27-year-old Laura Wade's new play opens with a mother and daughter having a picnic in a graveyard. This sets the tone for what is a gently irreverent comedy about death. Margot Leicester gives a sympathetic and watchable performance as Myra, who when diagnosed with bone cancer, begins planning her own funeral in enthusiastic detail.

This opening premise is certainly intriguing. What do you do when you know you are going to die? Myra devises a PowerPoint presentation on homemade funerals, complete with tacky sound effects. Her husband and daughters struggle to see the funny side, until Myra forces them to confront their own fears, and get on with their lives and each other. The appearance of a cardboard coffin onstage raises a smile, as does a string of mild observational gags.

The play is at its most touching when it examines the mystical bond between mother and daughter, and Jenna's admission even before her mother is dead, that she is 'Missing you already', and must 'practise' not sharing her troubles with her mother. Michael Pennington as husband Alec is reticent, struggling to keep his own fear buried.

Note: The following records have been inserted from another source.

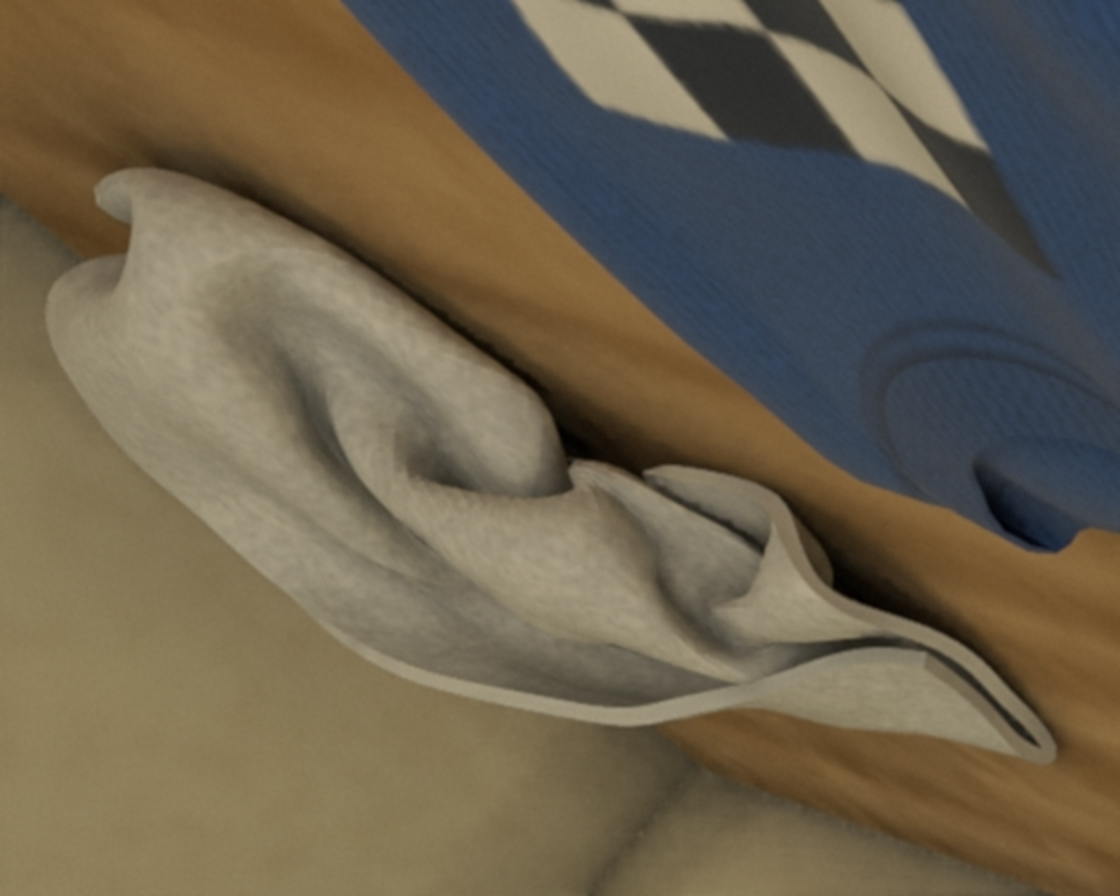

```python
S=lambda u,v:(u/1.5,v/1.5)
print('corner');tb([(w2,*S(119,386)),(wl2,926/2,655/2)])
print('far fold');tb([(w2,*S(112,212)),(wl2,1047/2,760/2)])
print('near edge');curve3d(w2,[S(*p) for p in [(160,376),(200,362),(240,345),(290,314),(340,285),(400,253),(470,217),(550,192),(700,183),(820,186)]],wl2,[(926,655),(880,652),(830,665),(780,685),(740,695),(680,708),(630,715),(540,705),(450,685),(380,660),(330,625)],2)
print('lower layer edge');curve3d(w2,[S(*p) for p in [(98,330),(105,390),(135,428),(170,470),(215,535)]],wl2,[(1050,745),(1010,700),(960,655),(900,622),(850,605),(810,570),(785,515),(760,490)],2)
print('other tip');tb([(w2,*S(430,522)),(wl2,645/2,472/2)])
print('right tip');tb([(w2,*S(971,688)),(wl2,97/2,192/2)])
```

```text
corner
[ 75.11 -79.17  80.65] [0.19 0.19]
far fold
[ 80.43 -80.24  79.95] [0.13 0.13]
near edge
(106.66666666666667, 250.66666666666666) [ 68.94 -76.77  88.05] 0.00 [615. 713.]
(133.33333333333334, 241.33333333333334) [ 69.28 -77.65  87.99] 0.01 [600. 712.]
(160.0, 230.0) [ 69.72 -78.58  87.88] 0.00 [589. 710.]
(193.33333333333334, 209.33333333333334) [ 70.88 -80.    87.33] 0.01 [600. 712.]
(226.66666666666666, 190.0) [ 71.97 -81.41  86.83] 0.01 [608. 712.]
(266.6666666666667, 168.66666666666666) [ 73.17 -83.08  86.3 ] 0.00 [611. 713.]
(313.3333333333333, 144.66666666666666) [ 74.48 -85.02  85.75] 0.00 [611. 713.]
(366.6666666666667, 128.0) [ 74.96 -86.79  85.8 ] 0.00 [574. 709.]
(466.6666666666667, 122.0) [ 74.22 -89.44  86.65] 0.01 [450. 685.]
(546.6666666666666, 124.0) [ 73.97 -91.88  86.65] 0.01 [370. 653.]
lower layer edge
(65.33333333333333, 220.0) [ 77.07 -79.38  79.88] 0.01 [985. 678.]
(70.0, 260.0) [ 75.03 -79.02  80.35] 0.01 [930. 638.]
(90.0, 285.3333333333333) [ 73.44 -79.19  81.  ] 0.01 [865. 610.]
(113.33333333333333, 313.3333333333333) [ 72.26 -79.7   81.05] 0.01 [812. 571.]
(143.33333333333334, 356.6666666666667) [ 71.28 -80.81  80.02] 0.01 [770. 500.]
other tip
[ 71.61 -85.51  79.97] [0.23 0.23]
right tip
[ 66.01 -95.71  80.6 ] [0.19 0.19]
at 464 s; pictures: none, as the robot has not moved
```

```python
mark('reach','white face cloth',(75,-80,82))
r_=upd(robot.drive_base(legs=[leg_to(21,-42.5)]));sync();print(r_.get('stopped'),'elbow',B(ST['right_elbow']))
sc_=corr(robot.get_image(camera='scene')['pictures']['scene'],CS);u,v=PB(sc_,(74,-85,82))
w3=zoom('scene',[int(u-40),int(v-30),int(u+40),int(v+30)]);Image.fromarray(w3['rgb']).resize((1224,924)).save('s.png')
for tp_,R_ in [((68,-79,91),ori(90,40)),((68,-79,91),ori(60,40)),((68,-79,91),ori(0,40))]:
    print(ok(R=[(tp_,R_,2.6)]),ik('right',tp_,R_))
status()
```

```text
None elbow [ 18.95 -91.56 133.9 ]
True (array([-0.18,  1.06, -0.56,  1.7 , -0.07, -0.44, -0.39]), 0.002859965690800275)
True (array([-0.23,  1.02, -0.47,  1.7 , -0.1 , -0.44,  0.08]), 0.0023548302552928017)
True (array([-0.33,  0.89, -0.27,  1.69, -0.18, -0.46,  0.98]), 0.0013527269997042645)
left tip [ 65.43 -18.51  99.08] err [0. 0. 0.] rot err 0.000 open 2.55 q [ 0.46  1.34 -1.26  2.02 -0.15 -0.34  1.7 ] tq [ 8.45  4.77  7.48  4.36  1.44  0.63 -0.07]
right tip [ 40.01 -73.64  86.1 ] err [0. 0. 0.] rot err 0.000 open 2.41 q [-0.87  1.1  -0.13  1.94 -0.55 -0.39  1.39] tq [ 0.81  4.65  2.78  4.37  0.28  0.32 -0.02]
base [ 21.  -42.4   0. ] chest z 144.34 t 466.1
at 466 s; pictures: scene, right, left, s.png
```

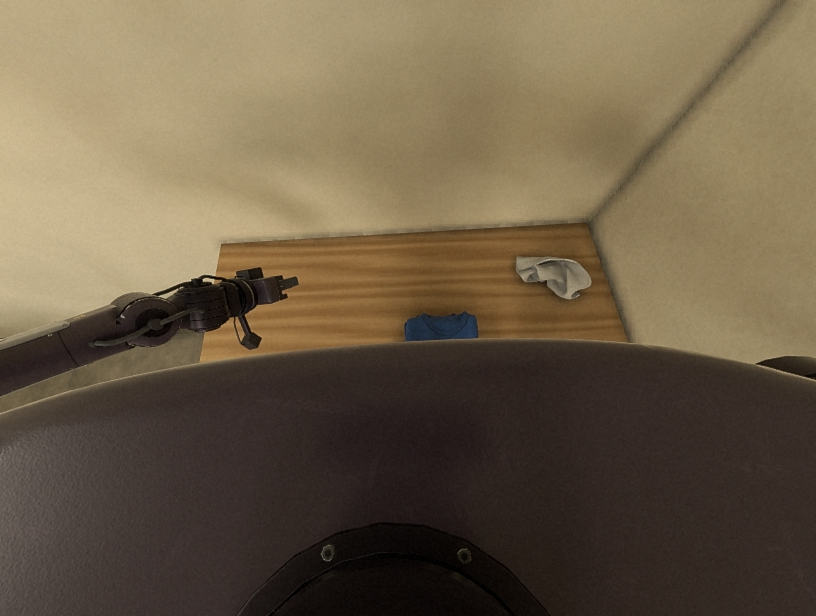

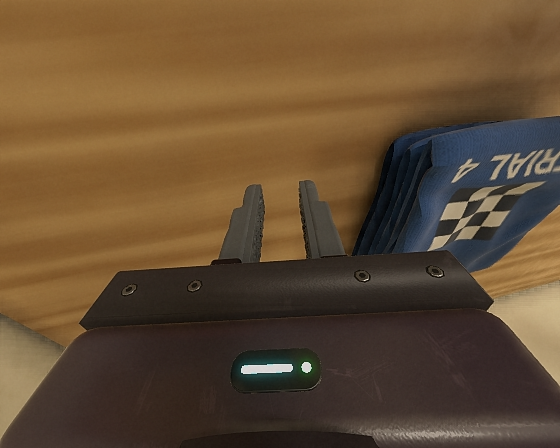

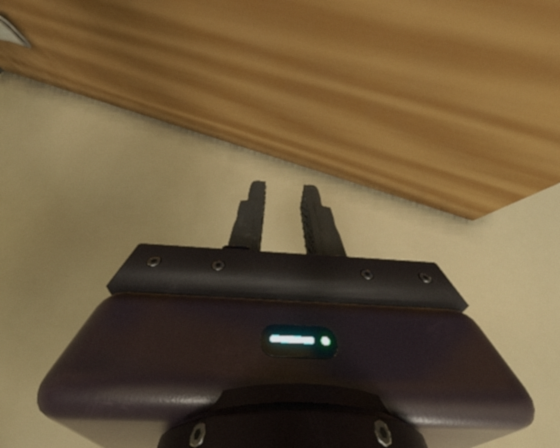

The striking set mixes middle class living room with tree-lined cemetery, giving a sense of the outside indoors. The raised stage with a cross section of earth cut away is a constant reminder of the impending burial.

Perhaps that constant reminder becomes a disadvantage at points. Once we have seen Myra bring her family closer together and they begin to come to terms with her impending death, we are waiting for her to die. The play never quite delves as deep as one might hope at the outset. A nicely-judged scene between husband and wife should perhaps have been the final one.

While moments warm the heart, Colder Than Here, is neither as funny nor as moving as the similarly themed A Minute Too Late, currently playing at the National. Despite an ironic nod in the direction of multimedia, Colder Than Here somehow feels more old-fashioned than Complicite's show, resurrected twenty years after the original production.


Till 26 February 2005.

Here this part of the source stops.